The Washington Post and cable TV media have reported that the FBI conducted a “predawn raid” of former Trump campaign chairman Paul Manafort’s Alexandria, Va. home on July 26. They describe the search warrant as “wide-ranging” and report that “FBI agents working with special counsel Robert S. Mueller III departed the home with various records.”
Such raids are conducted only with a warrant and when the bureau is able to convince a judge either that there is a high likelihood that a crime has been committed or that it is likely the individual cannot be trusted to refrain from destroying evidence.
The FBI broke into Manafort’s home under cover of darkness and he was reportedly awakened only after they knocked on his bedroom door.
News of this raid marks another escalation in Special Counsel Robert Mueller’s investigation into possible collusion between the Trump campaign and foreign actors including bankers, government officials and gangsters. Last month, The Wall Street Journal reported that Mueller impanelled grand juries in Washington D.C. and the eastern district of Virginia.
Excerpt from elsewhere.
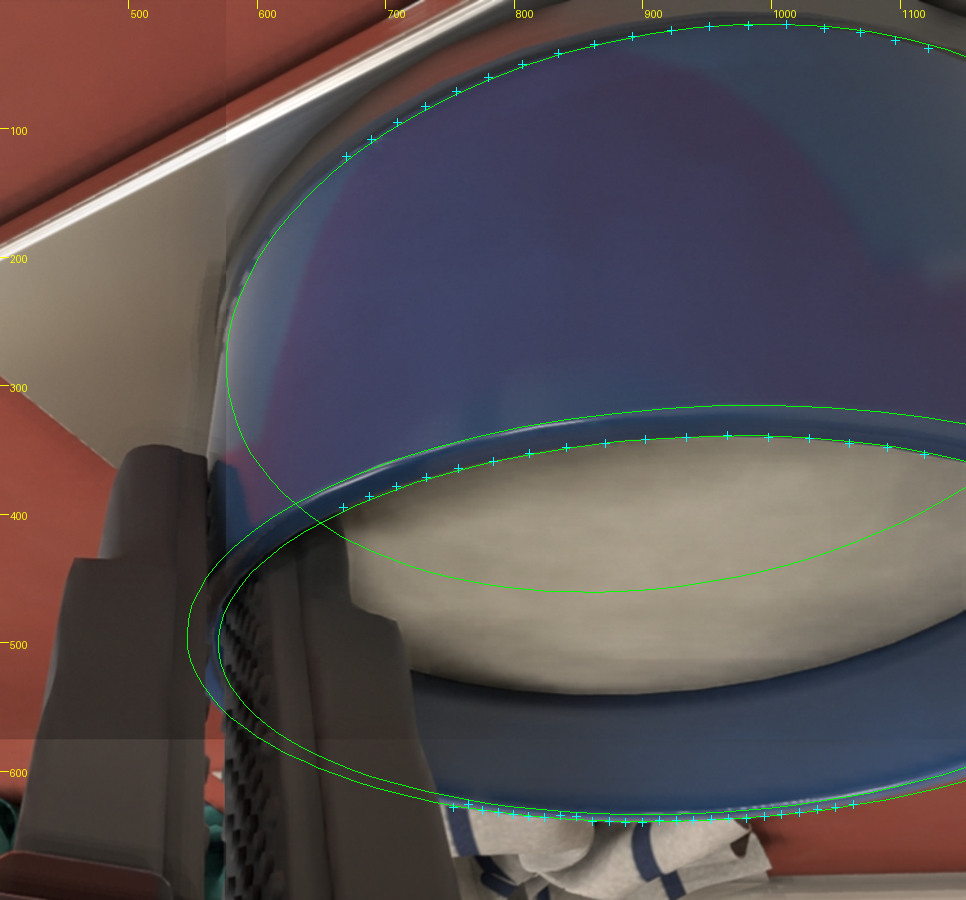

Several news outlets are also reporting that Donald Trump sent out two tweets criticizing acting-FBI director Andrew McCabe for alleged corruption on the same day the raid took place.
“Why didn’t A.G. Sessions replace Acting FBI Director Andrew McCabe, a Comey friend who was in charge of the Clinton investigation?,” read one tweet. “… Big dollars ($700,000) for his wife’s political run from Hillary Clinton and her representatives? Drain the Swamp,” he concluded.
These tweets are yet more actions for Mueller, or either of the two Congressional bodies who have taken up investigations into the Trump and his associates, to suggest a pattern of intimidation that could lead to obstruction of justice charges.
Between this latest incident regarding the investigations, Trump’s inability to pass substantive legislation through Congress, and the threats of “fire and fury” by the president, some say Trump has backed himself into a corner from which he will not be able to escape.
Desperation and bluster, two characteristics that Donald Trump has worn on his sleeve, can lead anyone to make errors in judgment. Trump still maintains the power to reek havoc at the Department of Justice by firing officials until he finds someone willing to stake his or her career on firing Robert Mueller.
Two bills have been proposed in the Senate that seek to make it harder for Donald Trump to fire Mueller. One of them, among other things, would allow Mueller to challenge his dismissal in court, a recourse that is currently prohibited. The other proposes that the administration would have to get approval from a 3-judge panel to dismiss Mueller.
Needless to say, finding someone who is willing to fire Mueller directly would be the most conspicuous action he could take. Otherwise, according to Daniel Hemel and Eric Posner at the New York times, he can potentially “starve the investigation” or have the deputy attorney general (since Attorney General Jeff Sessions is recused) “exercise veto power over the special counsel at every step of the way.”
However, now that law enforcement has begun executing search warrants, the time for those tactics may have passed. Trump’s poll numbers have suffered and as the media and Mueller continue to hone in, a reversal of this trend is unlikely.